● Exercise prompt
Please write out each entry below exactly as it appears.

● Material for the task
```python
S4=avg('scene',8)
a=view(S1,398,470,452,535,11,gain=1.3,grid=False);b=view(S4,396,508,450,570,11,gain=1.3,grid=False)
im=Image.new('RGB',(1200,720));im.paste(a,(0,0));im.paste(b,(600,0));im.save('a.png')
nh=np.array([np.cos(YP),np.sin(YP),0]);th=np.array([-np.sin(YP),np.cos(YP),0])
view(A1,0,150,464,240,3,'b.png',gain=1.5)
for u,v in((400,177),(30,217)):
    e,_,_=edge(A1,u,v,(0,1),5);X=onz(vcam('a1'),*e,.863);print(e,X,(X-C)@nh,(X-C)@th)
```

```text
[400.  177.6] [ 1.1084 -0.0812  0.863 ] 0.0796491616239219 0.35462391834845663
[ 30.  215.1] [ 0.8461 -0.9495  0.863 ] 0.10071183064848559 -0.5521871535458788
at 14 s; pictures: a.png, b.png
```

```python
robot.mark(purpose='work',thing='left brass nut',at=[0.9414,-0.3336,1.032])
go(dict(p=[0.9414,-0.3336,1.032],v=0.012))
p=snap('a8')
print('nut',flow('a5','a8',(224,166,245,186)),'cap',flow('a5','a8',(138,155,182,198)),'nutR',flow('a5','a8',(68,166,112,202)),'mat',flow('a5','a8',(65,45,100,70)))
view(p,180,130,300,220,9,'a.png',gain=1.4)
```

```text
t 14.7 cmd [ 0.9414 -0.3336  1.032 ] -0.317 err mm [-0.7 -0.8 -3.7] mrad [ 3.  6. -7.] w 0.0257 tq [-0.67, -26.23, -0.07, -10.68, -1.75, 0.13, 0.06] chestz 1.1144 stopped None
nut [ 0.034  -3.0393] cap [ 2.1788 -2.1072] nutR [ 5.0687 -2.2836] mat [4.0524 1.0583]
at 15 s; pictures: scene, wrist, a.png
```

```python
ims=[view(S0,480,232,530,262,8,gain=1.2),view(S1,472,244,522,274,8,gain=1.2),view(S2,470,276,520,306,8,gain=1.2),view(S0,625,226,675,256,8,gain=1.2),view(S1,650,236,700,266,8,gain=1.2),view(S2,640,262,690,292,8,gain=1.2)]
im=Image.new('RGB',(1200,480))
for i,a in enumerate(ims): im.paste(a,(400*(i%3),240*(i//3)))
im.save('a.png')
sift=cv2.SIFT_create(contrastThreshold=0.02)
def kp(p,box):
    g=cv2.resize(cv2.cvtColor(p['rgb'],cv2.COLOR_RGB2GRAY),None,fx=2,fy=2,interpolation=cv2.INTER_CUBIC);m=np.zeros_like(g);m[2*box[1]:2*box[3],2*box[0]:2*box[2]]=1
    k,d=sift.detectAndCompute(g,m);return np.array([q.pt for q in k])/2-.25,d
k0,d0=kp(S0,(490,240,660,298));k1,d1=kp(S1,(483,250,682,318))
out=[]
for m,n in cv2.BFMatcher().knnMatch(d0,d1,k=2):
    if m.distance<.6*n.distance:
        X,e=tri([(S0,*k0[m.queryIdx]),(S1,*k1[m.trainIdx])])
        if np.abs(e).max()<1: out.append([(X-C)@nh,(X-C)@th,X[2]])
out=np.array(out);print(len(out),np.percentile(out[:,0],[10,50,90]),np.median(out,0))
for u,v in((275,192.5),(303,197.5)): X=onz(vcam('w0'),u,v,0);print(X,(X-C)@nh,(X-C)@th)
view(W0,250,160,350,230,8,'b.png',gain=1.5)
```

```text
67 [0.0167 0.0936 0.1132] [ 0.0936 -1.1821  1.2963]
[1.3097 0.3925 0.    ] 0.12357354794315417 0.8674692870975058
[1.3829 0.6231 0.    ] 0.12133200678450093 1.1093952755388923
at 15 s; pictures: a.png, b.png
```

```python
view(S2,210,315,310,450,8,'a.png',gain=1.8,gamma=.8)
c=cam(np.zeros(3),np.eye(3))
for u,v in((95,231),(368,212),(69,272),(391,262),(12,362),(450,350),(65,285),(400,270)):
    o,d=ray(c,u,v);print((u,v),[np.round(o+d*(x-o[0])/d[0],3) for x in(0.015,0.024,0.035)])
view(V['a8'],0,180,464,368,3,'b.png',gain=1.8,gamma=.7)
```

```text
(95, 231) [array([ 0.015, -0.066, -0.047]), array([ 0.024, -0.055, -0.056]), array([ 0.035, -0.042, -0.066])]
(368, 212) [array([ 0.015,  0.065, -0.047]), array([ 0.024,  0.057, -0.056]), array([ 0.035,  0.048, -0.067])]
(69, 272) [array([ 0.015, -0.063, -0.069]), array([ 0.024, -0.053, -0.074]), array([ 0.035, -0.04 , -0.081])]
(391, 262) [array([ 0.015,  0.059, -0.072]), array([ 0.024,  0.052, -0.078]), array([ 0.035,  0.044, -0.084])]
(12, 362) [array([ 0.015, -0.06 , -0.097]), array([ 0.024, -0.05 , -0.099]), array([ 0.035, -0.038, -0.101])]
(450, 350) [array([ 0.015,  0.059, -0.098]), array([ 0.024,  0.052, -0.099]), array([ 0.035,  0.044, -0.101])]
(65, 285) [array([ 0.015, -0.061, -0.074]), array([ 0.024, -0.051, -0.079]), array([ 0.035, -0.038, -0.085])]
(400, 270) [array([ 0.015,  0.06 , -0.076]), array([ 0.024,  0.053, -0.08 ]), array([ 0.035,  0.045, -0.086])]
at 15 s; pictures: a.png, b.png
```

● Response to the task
```python
S4=avg('scene',8)
a=view(S1,398,470,452,535,11,gain=1.3,grid=False);b=view(S4,396,508,450,570,11,gain=1.3,grid=False)
im=Image.new('RGB',(1200,720));im.paste(a,(0,0));im.paste(b,(600,0));im.save('a.png')
nh=np.array([np.cos(YP),np.sin(YP),0]);th=np.array([-np.sin(YP),np.cos(YP),0])
view(A1,0,150,464,240,3,'b.png',gain=1.5)
for u,v in((400,177),(30,217)):
    e,_,_=edge(A1,u,v,(0,1),5);X=onz(vcam('a1'),*e,.863);print(e,X,(X-C)@nh,(X-C)@th)
```

```text
[400.  177.6] [ 1.1084 -0.0812  0.863 ] 0.0796491616239219 0.35462391834845663
[ 30.  215.1] [ 0.8461 -0.9495  0.863 ] 0.10071183064848559 -0.5521871535458788
at 14 s; pictures: a.png, b.png
```

```python
robot.mark(purpose='work',thing='left brass nut',at=[0.9414,-0.3336,1.032])
go(dict(p=[0.9414,-0.3336,1.032],v=0.012))
p=snap('a8')
print('nut',flow('a5','a8',(224,166,245,186)),'cap',flow('a5','a8',(138,155,182,198)),'nutR',flow('a5','a8',(68,166,112,202)),'mat',flow('a5','a8',(65,45,100,70)))
view(p,180,130,300,220,9,'a.png',gain=1.4)
```

```text
t 14.7 cmd [ 0.9414 -0.3336  1.032 ] -0.317 err mm [-0.7 -0.8 -3.7] mrad [ 3.  6. -7.] w 0.0257 tq [-0.67, -26.23, -0.07, -10.68, -1.75, 0.13, 0.06] chestz 1.1144 stopped None
nut [ 0.034  -3.0393] cap [ 2.1788 -2.1072] nutR [ 5.0687 -2.2836] mat [4.0524 1.0583]
at 15 s; pictures: scene, wrist, a.png
```

```python
ims=[view(S0,480,232,530,262,8,gain=1.2),view(S1,472,244,522,274,8,gain=1.2),view(S2,470,276,520,306,8,gain=1.2),view(S0,625,226,675,256,8,gain=1.2),view(S1,650,236,700,266,8,gain=1.2),view(S2,640,262,690,292,8,gain=1.2)]
im=Image.new('RGB',(1200,480))
for i,a in enumerate(ims): im.paste(a,(400*(i%3),240*(i//3)))
im.save('a.png')
sift=cv2.SIFT_create(contrastThreshold=0.02)
def kp(p,box):
    g=cv2.resize(cv2.cvtColor(p['rgb'],cv2.COLOR_RGB2GRAY),None,fx=2,fy=2,interpolation=cv2.INTER_CUBIC);m=np.zeros_like(g);m[2*box[1]:2*box[3],2*box[0]:2*box[2]]=1
    k,d=sift.detectAndCompute(g,m);return np.array([q.pt for q in k])/2-.25,d
k0,d0=kp(S0,(490,240,660,298));k1,d1=kp(S1,(483,250,682,318))
out=[]
for m,n in cv2.BFMatcher().knnMatch(d0,d1,k=2):
    if m.distance<.6*n.distance:
        X,e=tri([(S0,*k0[m.queryIdx]),(S1,*k1[m.trainIdx])])
        if np.abs(e).max()<1: out.append([(X-C)@nh,(X-C)@th,X[2]])
out=np.array(out);print(len(out),np.percentile(out[:,0],[10,50,90]),np.median(out,0))
for u,v in((275,192.5),(303,197.5)): X=onz(vcam('w0'),u,v,0);print(X,(X-C)@nh,(X-C)@th)
view(W0,250,160,350,230,8,'b.png',gain=1.5)
```

```text
67 [0.0167 0.0936 0.1132] [ 0.0936 -1.1821  1.2963]
[1.3097 0.3925 0.    ] 0.12357354794315417 0.8674692870975058
[1.3829 0.6231 0.    ] 0.12133200678450093 1.1093952755388923
at 15 s; pictures: a.png, b.png
```

```python
view(S2,210,315,310,450,8,'a.png',gain=1.8,gamma=.8)
c=cam(np.zeros(3),np.eye(3))
for u,v in((95,231),(368,212),(69,272),(391,262),(12,362),(450,350),(65,285),(400,270)):
    o,d=ray(c,u,v);print((u,v),[np.round(o+d*(x-o[0])/d[0],3) for x in(0.015,0.024,0.035)])
view(V['a8'],0,180,464,368,3,'b.png',gain=1.8,gamma=.7)
```

```text
(95, 231) [array([ 0.015, -0.066, -0.047]), array([ 0.024, -0.055, -0.056]), array([ 0.035, -0.042, -0.066])]
(368, 212) [array([ 0.015,  0.065, -0.047]), array([ 0.024,  0.057, -0.056]), array([ 0.035,  0.048, -0.067])]
(69, 272) [array([ 0.015, -0.063, -0.069]), array([ 0.024, -0.053, -0.074]), array([ 0.035, -0.04 , -0.081])]
(391, 262) [array([ 0.015,  0.059, -0.072]), array([ 0.024,  0.052, -0.078]), array([ 0.035,  0.044, -0.084])]
(12, 362) [array([ 0.015, -0.06 , -0.097]), array([ 0.024, -0.05 , -0.099]), array([ 0.035, -0.038, -0.101])]
(450, 350) [array([ 0.015,  0.059, -0.098]), array([ 0.024,  0.052, -0.099]), array([ 0.035,  0.044, -0.101])]
(65, 285) [array([ 0.015, -0.061, -0.074]), array([ 0.024, -0.051, -0.079]), array([ 0.035, -0.038, -0.085])]
(400, 270) [array([ 0.015,  0.06 , -0.076]), array([ 0.024,  0.053, -0.08 ]), array([ 0.035,  0.045, -0.086])]
at 15 s; pictures: a.png, b.png
```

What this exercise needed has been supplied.